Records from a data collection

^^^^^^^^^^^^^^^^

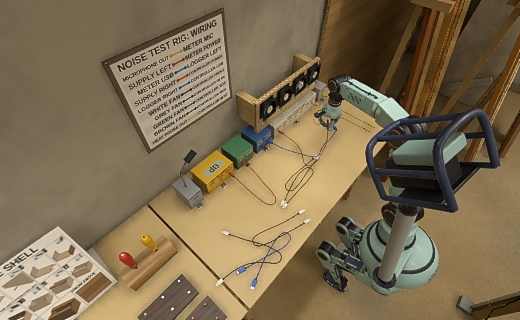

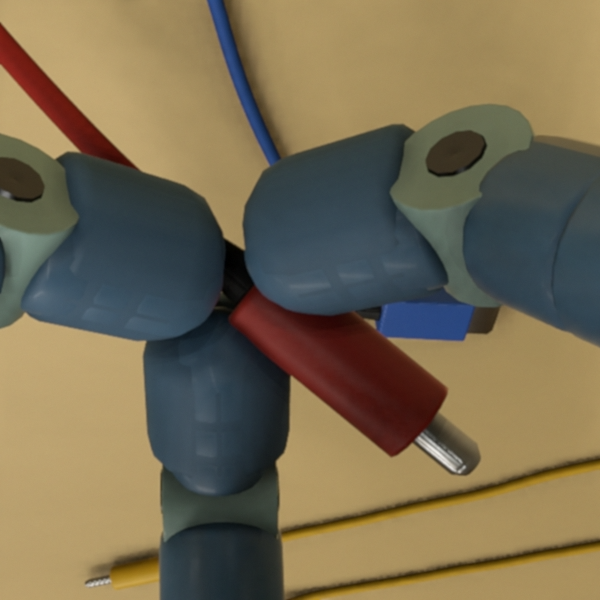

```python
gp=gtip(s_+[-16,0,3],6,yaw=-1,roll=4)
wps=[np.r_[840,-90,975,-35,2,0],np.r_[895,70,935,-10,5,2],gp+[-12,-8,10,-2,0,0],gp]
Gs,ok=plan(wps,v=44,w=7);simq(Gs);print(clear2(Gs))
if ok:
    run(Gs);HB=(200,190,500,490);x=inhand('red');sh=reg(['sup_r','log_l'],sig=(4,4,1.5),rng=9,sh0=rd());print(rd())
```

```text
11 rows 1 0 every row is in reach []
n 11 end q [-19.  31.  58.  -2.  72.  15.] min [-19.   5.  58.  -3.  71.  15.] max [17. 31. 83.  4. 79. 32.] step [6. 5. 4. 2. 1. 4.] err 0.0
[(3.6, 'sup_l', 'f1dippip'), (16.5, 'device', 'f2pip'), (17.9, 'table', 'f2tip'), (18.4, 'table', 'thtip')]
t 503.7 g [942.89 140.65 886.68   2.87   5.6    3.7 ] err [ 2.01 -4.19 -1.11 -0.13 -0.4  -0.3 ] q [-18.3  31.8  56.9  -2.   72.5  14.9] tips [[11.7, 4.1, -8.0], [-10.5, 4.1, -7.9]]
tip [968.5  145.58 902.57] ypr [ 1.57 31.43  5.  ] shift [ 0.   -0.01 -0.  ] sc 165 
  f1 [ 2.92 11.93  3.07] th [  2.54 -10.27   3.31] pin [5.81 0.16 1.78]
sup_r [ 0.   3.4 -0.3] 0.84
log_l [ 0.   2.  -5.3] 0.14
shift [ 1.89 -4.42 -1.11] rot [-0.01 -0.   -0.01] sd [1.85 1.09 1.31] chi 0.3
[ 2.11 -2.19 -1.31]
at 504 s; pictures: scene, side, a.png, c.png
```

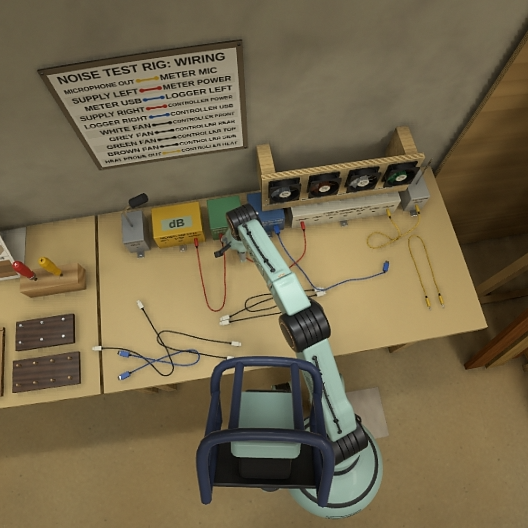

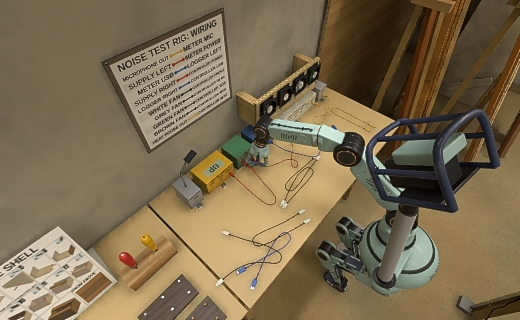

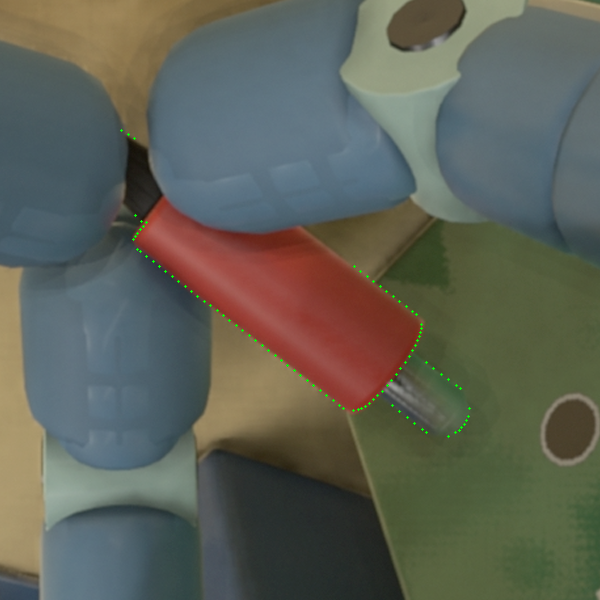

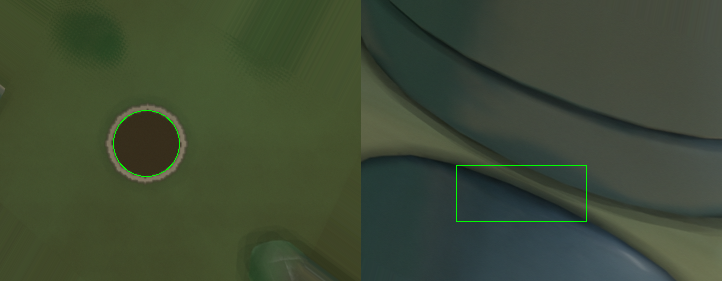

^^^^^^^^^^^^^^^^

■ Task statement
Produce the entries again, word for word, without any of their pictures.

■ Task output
```python
gp=gtip(s_+[-16,0,3],6,yaw=-1,roll=4)
wps=[np.r_[840,-90,975,-35,2,0],np.r_[895,70,935,-10,5,2],gp+[-12,-8,10,-2,0,0],gp]
Gs,ok=plan(wps,v=44,w=7);simq(Gs);print(clear2(Gs))
if ok:
    run(Gs);HB=(200,190,500,490);x=inhand('red');sh=reg(['sup_r','log_l'],sig=(4,4,1.5),rng=9,sh0=rd());print(rd())
```

```text
11 rows 1 0 every row is in reach []
n 11 end q [-19.  31.  58.  -2.  72.  15.] min [-19.   5.  58.  -3.  71.  15.] max [17. 31. 83.  4. 79. 32.] step [6. 5. 4. 2. 1. 4.] err 0.0
[(3.6, 'sup_l', 'f1dippip'), (16.5, 'device', 'f2pip'), (17.9, 'table', 'f2tip'), (18.4, 'table', 'thtip')]
t 503.7 g [942.89 140.65 886.68   2.87   5.6    3.7 ] err [ 2.01 -4.19 -1.11 -0.13 -0.4  -0.3 ] q [-18.3  31.8  56.9  -2.   72.5  14.9] tips [[11.7, 4.1, -8.0], [-10.5, 4.1, -7.9]]
tip [968.5  145.58 902.57] ypr [ 1.57 31.43  5.  ] shift [ 0.   -0.01 -0.  ] sc 165 
  f1 [ 2.92 11.93  3.07] th [  2.54 -10.27   3.31] pin [5.81 0.16 1.78]
sup_r [ 0.   3.4 -0.3] 0.84
log_l [ 0.   2.  -5.3] 0.14
shift [ 1.89 -4.42 -1.11] rot [-0.01 -0.   -0.01] sd [1.85 1.09 1.31] chi 0.3
[ 2.11 -2.19 -1.31]
at 504 s; pictures: scene, side, a.png, c.png
```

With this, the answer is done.